New Jersey leads the nation in education and has improved the health of its children, but economic factors continue to hold the state back, according to the latest Kids Count report.
The 2018 Kids Count Data Book was released Wednesday by the Annie E. Casey Foundation and ranks states based on health, economic well-being, education, and community and family.
Alana Vega, the Kids Count coordinator for Advocates for Children of New Jersey, said while New Jersey’s numbers are good, there is always room for improvement.
“Fifty-one percent of fourth-graders are not proficient in reading. Fifty-six percent of eighth-graders are not proficient in math,” Vega said. “That’s something that we as a state can improve on.”
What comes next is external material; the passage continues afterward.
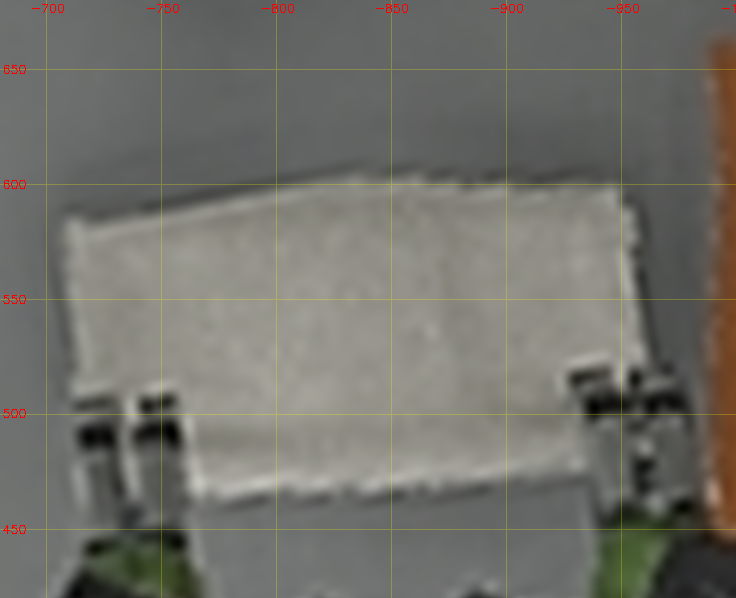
Vega said New Jersey historically performed well in education, but middle-of-the-pack with economic well-being. She said that is in part due to high housing costs across the state, although that is also improving.
“As we know, throughout the coast, housing costs are expensive. It definitely contributes to some housing instability,” she said.
In 2016, 15 percent of children in New Jersey lived in poverty, a 1-point increase from 2010. Nationally, that percentage has decreased in the same time period from 22 percent to 19 percent.
“New Jersey’s first place ranking in education reflects the state’s continued investment in giving children a strong start, but far too many families continue to struggle to make ends meet,” said Cecilia Zalkind, president and CEO of Advocates for Children of New Jersey. “Though we are certainly showing continued gains for our children, New Jersey can do better to ensure that all children, regardless of their family’s income, are able to grow and thrive.”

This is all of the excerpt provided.